In 1988, yet another challenge appeared before the Supreme Court. In 1988, the Court said in Hazelwood v. Kuhlmeier that public high school officials could censor a student newspaper if needed. Justice Byron White opined that “a school need not tolerate student speech that is inconsistent with its basic educational mission, even though the government could not censor similar speech outside the school“. The “test” used to determine if speech is constitutionally protected is and has been deliberately narrow focussed to afford the most generous interpretation of free speech and in effect, granting the speaker the widest latitude possible to safeguard their rights. There are three criteria. The expression must not be inciting violence or true threats, libelous or fraudulent, or obscene. The courts have historically given wide latitude to the obscenity test because it is such a subjective test. As you can see, these criteria place strict limits on what can and cannot be censored by the State. In contrast, the test put to expression by students is very different. The courts grant school districts sweeping control over student expression if in the Districts view, the expression is
- Promoting illegal drug use
- Part of curriculum or school sponsored communication.

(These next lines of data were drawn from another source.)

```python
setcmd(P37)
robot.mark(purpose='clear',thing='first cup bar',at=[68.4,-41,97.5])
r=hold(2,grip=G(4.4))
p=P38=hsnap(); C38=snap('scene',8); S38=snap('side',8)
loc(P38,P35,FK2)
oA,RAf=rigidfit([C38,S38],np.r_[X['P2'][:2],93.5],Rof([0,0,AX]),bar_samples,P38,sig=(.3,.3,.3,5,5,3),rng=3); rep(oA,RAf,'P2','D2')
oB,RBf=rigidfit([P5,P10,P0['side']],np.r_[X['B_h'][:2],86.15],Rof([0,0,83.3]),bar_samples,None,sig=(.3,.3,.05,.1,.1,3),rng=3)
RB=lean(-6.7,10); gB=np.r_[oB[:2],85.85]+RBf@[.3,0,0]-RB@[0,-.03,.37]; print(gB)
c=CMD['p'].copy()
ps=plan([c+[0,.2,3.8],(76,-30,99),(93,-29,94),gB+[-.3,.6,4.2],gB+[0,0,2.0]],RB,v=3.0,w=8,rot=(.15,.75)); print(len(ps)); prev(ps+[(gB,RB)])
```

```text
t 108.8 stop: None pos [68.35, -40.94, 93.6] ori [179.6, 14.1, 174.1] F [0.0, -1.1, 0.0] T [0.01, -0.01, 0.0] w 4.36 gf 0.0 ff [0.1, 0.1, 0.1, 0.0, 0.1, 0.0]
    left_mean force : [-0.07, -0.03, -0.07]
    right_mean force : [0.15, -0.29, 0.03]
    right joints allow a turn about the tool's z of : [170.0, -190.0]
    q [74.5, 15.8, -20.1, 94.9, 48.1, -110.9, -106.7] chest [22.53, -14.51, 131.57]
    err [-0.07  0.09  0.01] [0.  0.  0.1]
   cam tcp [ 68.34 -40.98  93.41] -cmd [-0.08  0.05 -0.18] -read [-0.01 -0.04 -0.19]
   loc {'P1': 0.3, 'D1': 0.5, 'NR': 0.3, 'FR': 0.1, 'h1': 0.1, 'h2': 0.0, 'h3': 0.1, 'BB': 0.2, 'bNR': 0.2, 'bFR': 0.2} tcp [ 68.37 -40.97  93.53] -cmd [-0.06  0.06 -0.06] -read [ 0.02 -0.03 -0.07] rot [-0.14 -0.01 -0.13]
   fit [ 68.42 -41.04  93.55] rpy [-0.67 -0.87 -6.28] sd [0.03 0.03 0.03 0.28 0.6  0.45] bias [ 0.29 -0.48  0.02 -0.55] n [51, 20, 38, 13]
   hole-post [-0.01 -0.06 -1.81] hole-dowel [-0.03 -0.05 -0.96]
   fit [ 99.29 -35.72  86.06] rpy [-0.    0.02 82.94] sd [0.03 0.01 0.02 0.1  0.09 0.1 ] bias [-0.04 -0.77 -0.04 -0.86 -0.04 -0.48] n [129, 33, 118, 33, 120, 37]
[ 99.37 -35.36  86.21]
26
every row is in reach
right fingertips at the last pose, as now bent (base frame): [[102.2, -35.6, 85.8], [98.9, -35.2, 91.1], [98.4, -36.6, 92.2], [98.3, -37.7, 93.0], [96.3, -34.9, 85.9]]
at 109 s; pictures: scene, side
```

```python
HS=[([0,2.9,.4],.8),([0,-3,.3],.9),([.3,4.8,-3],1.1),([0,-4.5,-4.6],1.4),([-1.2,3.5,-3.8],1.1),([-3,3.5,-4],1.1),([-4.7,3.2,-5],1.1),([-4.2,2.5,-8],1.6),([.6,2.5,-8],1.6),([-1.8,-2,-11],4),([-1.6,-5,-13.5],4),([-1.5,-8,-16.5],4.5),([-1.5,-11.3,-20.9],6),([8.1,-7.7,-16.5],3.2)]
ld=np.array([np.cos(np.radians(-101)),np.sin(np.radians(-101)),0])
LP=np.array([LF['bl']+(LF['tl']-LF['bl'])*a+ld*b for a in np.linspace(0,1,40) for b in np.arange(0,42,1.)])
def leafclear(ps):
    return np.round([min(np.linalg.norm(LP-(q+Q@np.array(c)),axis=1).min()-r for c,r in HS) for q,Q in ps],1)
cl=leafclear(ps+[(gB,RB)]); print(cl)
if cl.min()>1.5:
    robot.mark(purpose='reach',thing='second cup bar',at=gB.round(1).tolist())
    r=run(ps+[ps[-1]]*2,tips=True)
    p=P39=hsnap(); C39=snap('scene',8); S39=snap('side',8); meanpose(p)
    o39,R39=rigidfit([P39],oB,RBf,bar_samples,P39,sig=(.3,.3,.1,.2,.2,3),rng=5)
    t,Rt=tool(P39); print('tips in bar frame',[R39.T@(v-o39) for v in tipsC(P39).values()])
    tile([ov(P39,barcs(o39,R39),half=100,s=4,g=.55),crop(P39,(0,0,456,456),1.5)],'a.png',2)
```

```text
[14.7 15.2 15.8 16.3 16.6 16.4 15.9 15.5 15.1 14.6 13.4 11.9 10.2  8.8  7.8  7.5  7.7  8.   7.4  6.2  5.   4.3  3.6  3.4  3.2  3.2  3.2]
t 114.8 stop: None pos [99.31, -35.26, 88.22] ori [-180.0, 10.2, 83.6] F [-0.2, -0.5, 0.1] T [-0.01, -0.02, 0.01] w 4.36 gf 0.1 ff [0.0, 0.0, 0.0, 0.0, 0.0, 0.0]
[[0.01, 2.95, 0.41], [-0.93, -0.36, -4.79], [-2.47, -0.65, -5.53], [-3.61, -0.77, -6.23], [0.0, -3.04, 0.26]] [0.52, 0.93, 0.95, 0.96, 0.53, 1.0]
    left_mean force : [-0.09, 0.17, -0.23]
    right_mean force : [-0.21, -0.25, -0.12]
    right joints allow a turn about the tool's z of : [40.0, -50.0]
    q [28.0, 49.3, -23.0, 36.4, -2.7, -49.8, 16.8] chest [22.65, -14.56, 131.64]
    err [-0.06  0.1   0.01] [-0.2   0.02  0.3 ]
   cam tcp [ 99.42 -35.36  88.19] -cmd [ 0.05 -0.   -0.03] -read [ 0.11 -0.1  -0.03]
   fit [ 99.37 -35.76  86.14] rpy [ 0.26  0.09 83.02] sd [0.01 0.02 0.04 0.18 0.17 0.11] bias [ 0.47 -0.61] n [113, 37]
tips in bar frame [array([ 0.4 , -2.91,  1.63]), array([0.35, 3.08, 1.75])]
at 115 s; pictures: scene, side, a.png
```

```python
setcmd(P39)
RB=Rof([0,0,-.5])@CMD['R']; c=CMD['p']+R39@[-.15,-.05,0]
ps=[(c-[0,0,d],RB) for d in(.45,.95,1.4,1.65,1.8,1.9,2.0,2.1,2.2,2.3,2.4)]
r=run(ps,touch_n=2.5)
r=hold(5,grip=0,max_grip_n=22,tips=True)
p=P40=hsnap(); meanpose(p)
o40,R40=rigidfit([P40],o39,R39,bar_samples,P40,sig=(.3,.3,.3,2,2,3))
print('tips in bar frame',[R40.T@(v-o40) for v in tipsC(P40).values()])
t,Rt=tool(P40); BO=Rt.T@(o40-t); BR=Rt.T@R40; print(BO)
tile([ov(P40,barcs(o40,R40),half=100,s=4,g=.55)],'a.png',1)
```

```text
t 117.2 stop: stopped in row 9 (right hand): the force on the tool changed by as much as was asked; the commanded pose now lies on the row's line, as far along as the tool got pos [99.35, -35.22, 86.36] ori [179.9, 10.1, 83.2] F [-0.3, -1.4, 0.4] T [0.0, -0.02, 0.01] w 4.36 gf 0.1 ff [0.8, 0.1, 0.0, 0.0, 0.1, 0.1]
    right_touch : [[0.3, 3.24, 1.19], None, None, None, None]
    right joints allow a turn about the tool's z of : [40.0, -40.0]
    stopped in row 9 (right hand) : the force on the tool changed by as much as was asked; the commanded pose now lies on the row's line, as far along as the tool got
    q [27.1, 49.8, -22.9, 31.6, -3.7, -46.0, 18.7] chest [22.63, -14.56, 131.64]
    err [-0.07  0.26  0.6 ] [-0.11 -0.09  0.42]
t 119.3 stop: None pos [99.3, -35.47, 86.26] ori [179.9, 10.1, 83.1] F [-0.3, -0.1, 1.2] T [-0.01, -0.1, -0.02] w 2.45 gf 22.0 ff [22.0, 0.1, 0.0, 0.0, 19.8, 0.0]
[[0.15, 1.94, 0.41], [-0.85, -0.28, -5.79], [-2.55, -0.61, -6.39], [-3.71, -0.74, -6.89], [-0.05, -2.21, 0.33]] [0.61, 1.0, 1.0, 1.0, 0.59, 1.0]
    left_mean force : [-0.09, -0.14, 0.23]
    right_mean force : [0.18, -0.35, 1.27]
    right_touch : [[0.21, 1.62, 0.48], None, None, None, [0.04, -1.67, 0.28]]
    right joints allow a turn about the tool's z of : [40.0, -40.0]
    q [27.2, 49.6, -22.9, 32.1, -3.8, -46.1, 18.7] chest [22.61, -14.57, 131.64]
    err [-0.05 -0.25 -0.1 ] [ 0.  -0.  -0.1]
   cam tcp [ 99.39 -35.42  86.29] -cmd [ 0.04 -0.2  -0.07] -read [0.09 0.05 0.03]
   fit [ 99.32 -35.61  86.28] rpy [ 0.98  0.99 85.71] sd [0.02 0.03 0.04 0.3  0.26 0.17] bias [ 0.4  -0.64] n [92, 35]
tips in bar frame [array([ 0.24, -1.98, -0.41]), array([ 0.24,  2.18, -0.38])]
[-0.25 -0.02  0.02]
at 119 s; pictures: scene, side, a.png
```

These vague criteria are used by school administrations to control speech and expression with no regard for students rights. This is how the “indoctrination” we keep hearing about began. While I’m certain that reasonable people can stipulate that “lewdness” is unnecessary in schools, and that disruptive behavior is undermining to the effort to teach, it’s the last bullet point I find most insideous.
Educators have the ability to censor ideas and expressions offered as part of a curriculum assignment or school sponsored communication such as school newspapers or yearbooks. “As part of curriculum and assignments” basically means that little Johnny can be censored and or punished for doing a composition that the teacher finds offensive. It also means that the student newspaper can be stifled if it publishes anything seditious to the schools administration.
The seriousness of this problem can best be illustrated by looking at it with the sharp lens of current social context. It’s certainly no secret that the teaching profession has for decades been largely a liberal leaning body. Liberal biased educators have been given carte blanche in their ability to advance their bias through systematic censorship and suppression of “offensive ideas” in the guise of making schools more tolerant and inclusive by eliminating the “offensive” expressions.
Elimination of contrary ideas in an effort to shield children from that which challenges or offends is a grave disservice. What the Supreme Court has done by posing a de facto age requirement on free speech has resulted in generations of young people that were never equipped or taught coping mechanisms to handle differing ideas, then when reaching the “age of free speech enlightenment”, have no sense of what free speech is. The tragic bi-product is evident in our colleges and universities where free speech was once voraciously defended, is now under constant challenge because someone is “offended”.
This is not a partisan issue. This problem affects our children across the board, regardless of political alignment. If we are to right the ship and safeguard our liberty for future generations, the courts must address it now.
They made this mess, and it’s time they clean it up.